Forcing her eyes straight ahead, she drove through two more lights. Her chest hurt, her insides were shaking apart. She knew what to do. Tried to slow it down, take deep breaths.
Mia. Where was Mia’s office? It felt like she was moving too fast, but cars flew past on either side.
She pulled off and through a parking lot. Stopped in front of a building she recognized. Even walking felt strange, like there was nothing solid under her feet.
Her hand skimmed along the cool brick of the hallway. Through a door.
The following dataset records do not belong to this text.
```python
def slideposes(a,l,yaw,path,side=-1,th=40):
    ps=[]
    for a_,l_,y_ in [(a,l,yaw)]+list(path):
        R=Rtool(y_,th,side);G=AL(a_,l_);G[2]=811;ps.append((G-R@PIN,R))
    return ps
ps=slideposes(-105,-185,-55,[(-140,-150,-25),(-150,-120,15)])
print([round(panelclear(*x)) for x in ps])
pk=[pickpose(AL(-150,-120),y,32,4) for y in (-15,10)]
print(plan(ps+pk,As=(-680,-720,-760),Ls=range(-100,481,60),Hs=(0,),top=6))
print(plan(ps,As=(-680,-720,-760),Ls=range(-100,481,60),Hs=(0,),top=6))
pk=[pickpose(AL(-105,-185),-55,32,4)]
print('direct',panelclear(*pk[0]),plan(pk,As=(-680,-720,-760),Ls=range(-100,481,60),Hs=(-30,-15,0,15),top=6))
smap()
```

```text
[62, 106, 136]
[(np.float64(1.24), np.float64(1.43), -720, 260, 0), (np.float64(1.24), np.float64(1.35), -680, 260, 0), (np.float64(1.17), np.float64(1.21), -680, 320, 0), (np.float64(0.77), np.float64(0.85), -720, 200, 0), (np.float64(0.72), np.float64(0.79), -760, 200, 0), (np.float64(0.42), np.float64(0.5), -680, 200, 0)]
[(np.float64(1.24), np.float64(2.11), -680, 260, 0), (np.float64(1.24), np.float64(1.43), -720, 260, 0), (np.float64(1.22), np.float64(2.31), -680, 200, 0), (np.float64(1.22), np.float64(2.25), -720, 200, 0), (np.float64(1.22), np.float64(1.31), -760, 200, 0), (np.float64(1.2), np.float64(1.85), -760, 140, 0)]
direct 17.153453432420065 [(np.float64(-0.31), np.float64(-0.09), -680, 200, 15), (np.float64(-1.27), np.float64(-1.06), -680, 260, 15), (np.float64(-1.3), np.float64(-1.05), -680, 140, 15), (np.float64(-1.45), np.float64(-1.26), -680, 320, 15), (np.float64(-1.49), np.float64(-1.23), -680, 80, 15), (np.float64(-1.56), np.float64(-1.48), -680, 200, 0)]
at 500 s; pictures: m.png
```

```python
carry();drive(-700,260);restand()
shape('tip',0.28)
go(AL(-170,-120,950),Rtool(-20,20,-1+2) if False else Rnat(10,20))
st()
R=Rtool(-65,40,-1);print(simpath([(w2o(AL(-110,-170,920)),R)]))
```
The receptionist counter wavered and there was nothing to hold on to. “I need to see the doctor.”
“Your name?”
Another door, the knob cold in her hand.
“Miss, you can’t go back there.”
“No, I can’t. I need—”
The narrow hallway stretched out in front of her longer and longer.
Nothing to hold on to.
“Hannah?”
Mia, but she couldn’t get to her. Moving, but not getting closer. Disconnected. She couldn’t breathe.
“Call 911.”
Mia’s voice, but it felt like a dream.
“Hannah. Hold my hand. Breathe.”
“I can’t breathe.”
Chapter 22
“I’m okay, Nick. Don’t look so worried.”
Her brother sat in a chair beside her in a partitioned-off section of the ER. Elbows on his knees, head down, just as she’d seen him in too many hospitals, too many times before. And she was sorry for it.
“I’m not.”
A smile pulled at her lips. “It’s a sin to lie.”
He sighed. “Does this have anything to do with the other night?”
“No.” Nick had stopped by hours after Stephen left. Hours after she broke the mirror. And now she was the liar.
“You can talk to me, you know. If you’re having a hard time or…whatever.”
“Yeah? Like I could talk to you about getting my period? Or buying tampons?”
Nick’s face screwed up at the memory and the tension eased. “Really. I’m fine. I was on my way to the meeting with the city this morning and—”
“What meeting?”
Well, shit. “Something about the property I needed to take care of. Anyway, I got lost and I guess I got upset. But I’m fine now. I want to go home.”
He’d heard that last bit before. At least this time she wasn’t begging and crying after weeks, months, of being confined to a hospital room.
“Okay.” He stood, patted her hand awkwardly. “I’ll get the doctor.”
“Nick?”
He stopped and turned at the door. “Yeah?”
“Please don’t worry.”
He gave the tiniest nod and left the room.
Damn it. Just when she decided to step up and step out on her own, and now her brothers would be more worried than ever. One minute she’d been noting street signs and the next…she’d just lost it. Her heart rate was fine now, the chill gone. She knew what had happened, the why and the how, but it didn’t make her feel less stupid. Didn’t make her less the weak little sister to four ultra-strong brothers.
The heavy door cracked open and Mia’s face filled the gap. “Hey. How’s the patient?”
“Good.”
“Rough day, huh.” Mia sat on the edge of the bed and took her hand, so much more at ease than Nick had been. “I guess you know you had a severe panic attack.”
“Yes.”
“That’s not unusual after all you’ve been through. Honestly, I’m surprised it hasn’t happened before.”
Hannah rolled the edge of the scratchy sheet between her fingers and Mia let out a heavy sigh over the silence. “It has happened before. Why didn’t you tell me?”
“I thought I was just having a moment. Doesn’t everyone have moments?” She made a weak attempt at a smile.
Mia gave her a look that said, You know better.
“I haven’t had one since I’ve been seeing you. Haven’t had a bad one in several years.”
“Do you have any idea what brought it on?”
“I had a nightmare.” Hours after I spilled my guts to a man I thought might mean something.
The hospital door flew open and Nick stepped through like a dark storm. “No one knows where the damn doctor is. But as soon as I—”
Her brother froze, drew in a sharp breath like he’d been punched in the stomach, and let it out on one word. “Mia.”
And it just got worse. As far as she knew, Nick and Mia hadn’t seen each other in ten years. Another thing that had ended because of her.
—
Stephen barely registered the noise coming from outside his office door as the reports he stared at blurred. Seconds later it came through his office. Nick Walker, looking like a man going into the ring.